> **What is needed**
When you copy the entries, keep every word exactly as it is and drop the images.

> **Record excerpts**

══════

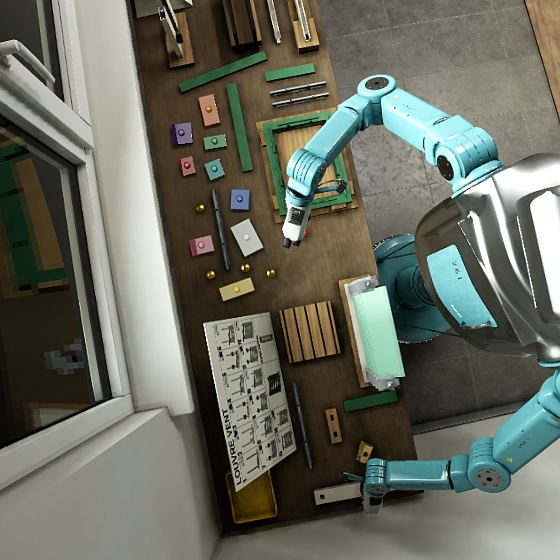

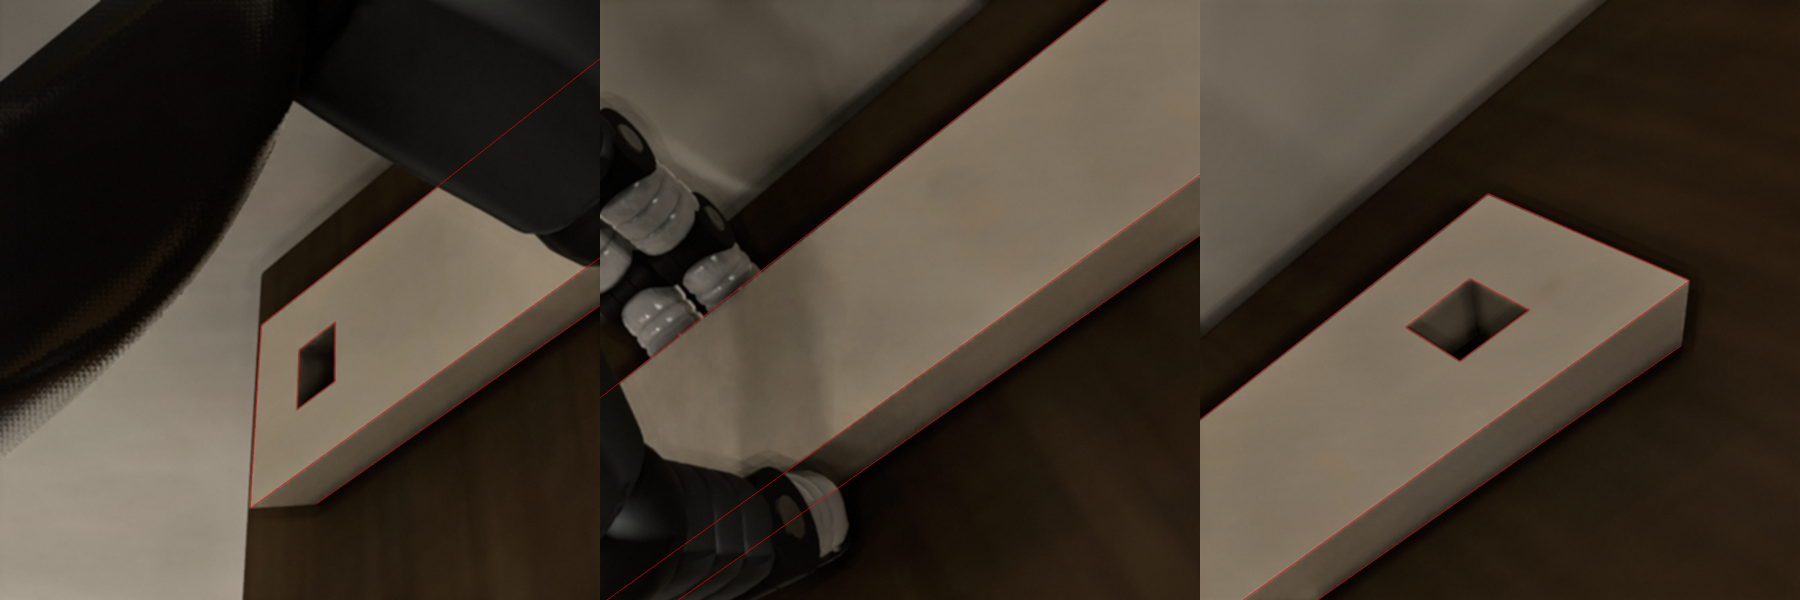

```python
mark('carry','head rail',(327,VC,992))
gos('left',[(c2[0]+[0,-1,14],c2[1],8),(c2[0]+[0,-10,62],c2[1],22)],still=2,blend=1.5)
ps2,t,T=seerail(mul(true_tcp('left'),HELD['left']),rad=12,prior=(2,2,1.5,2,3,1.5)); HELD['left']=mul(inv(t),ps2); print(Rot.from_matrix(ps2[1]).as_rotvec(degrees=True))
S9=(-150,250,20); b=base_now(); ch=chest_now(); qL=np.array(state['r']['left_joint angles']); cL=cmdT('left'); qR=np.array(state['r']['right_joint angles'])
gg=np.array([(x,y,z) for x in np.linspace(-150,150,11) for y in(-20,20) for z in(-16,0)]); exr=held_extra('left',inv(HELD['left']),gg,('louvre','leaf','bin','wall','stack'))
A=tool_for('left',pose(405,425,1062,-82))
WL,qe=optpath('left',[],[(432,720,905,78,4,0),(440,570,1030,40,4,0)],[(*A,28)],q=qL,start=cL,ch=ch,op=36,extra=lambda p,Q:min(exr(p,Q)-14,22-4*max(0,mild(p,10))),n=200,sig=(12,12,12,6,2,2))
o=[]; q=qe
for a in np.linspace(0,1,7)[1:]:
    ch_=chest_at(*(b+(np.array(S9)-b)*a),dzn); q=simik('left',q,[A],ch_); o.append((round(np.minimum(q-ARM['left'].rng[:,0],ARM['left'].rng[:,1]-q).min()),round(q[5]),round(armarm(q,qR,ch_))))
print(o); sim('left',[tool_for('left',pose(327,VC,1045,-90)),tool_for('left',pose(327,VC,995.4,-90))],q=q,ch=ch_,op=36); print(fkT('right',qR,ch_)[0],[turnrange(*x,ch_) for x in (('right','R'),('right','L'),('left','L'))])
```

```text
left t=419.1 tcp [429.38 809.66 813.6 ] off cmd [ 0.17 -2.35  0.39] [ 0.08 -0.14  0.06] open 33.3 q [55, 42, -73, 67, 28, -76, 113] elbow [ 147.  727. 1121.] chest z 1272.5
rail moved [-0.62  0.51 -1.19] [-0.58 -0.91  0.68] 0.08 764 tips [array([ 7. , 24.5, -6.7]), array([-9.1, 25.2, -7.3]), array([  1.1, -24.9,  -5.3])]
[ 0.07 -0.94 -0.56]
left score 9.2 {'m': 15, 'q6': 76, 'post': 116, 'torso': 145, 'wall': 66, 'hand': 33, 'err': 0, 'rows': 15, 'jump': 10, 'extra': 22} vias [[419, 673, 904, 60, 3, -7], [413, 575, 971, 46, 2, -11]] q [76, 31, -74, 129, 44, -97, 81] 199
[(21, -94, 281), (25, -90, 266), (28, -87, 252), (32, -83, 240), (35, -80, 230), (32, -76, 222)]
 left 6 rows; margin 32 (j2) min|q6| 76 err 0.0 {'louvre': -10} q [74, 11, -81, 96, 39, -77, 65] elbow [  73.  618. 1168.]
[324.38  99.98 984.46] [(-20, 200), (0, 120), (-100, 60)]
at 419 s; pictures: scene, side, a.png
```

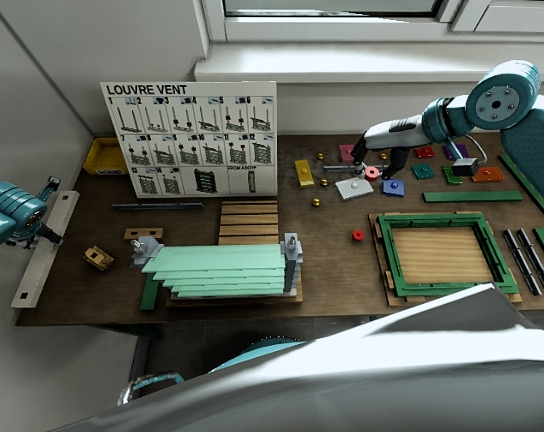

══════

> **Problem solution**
```python
mark('carry','head rail',(327,VC,992))
gos('left',[(c2[0]+[0,-1,14],c2[1],8),(c2[0]+[0,-10,62],c2[1],22)],still=2,blend=1.5)
ps2,t,T=seerail(mul(true_tcp('left'),HELD['left']),rad=12,prior=(2,2,1.5,2,3,1.5)); HELD['left']=mul(inv(t),ps2); print(Rot.from_matrix(ps2[1]).as_rotvec(degrees=True))
S9=(-150,250,20); b=base_now(); ch=chest_now(); qL=np.array(state['r']['left_joint angles']); cL=cmdT('left'); qR=np.array(state['r']['right_joint angles'])
gg=np.array([(x,y,z) for x in np.linspace(-150,150,11) for y in(-20,20) for z in(-16,0)]); exr=held_extra('left',inv(HELD['left']),gg,('louvre','leaf','bin','wall','stack'))
A=tool_for('left',pose(405,425,1062,-82))
WL,qe=optpath('left',[],[(432,720,905,78,4,0),(440,570,1030,40,4,0)],[(*A,28)],q=qL,start=cL,ch=ch,op=36,extra=lambda p,Q:min(exr(p,Q)-14,22-4*max(0,mild(p,10))),n=200,sig=(12,12,12,6,2,2))
o=[]; q=qe
for a in np.linspace(0,1,7)[1:]:
    ch_=chest_at(*(b+(np.array(S9)-b)*a),dzn); q=simik('left',q,[A],ch_); o.append((round(np.minimum(q-ARM['left'].rng[:,0],ARM['left'].rng[:,1]-q).min()),round(q[5]),round(armarm(q,qR,ch_))))
print(o); sim('left',[tool_for('left',pose(327,VC,1045,-90)),tool_for('left',pose(327,VC,995.4,-90))],q=q,ch=ch_,op=36); print(fkT('right',qR,ch_)[0],[turnrange(*x,ch_) for x in (('right','R'),('right','L'),('left','L'))])
```

```text
left t=419.1 tcp [429.38 809.66 813.6 ] off cmd [ 0.17 -2.35  0.39] [ 0.08 -0.14  0.06] open 33.3 q [55, 42, -73, 67, 28, -76, 113] elbow [ 147.  727. 1121.] chest z 1272.5
rail moved [-0.62  0.51 -1.19] [-0.58 -0.91  0.68] 0.08 764 tips [array([ 7. , 24.5, -6.7]), array([-9.1, 25.2, -7.3]), array([  1.1, -24.9,  -5.3])]
[ 0.07 -0.94 -0.56]
left score 9.2 {'m': 15, 'q6': 76, 'post': 116, 'torso': 145, 'wall': 66, 'hand': 33, 'err': 0, 'rows': 15, 'jump': 10, 'extra': 22} vias [[419, 673, 904, 60, 3, -7], [413, 575, 971, 46, 2, -11]] q [76, 31, -74, 129, 44, -97, 81] 199
[(21, -94, 281), (25, -90, 266), (28, -87, 252), (32, -83, 240), (35, -80, 230), (32, -76, 222)]
 left 6 rows; margin 32 (j2) min|q6| 76 err 0.0 {'louvre': -10} q [74, 11, -81, 96, 39, -77, 65] elbow [  73.  618. 1168.]
[324.38  99.98 984.46] [(-20, 200), (0, 120), (-100, 60)]
at 419 s; pictures: scene, side, a.png
```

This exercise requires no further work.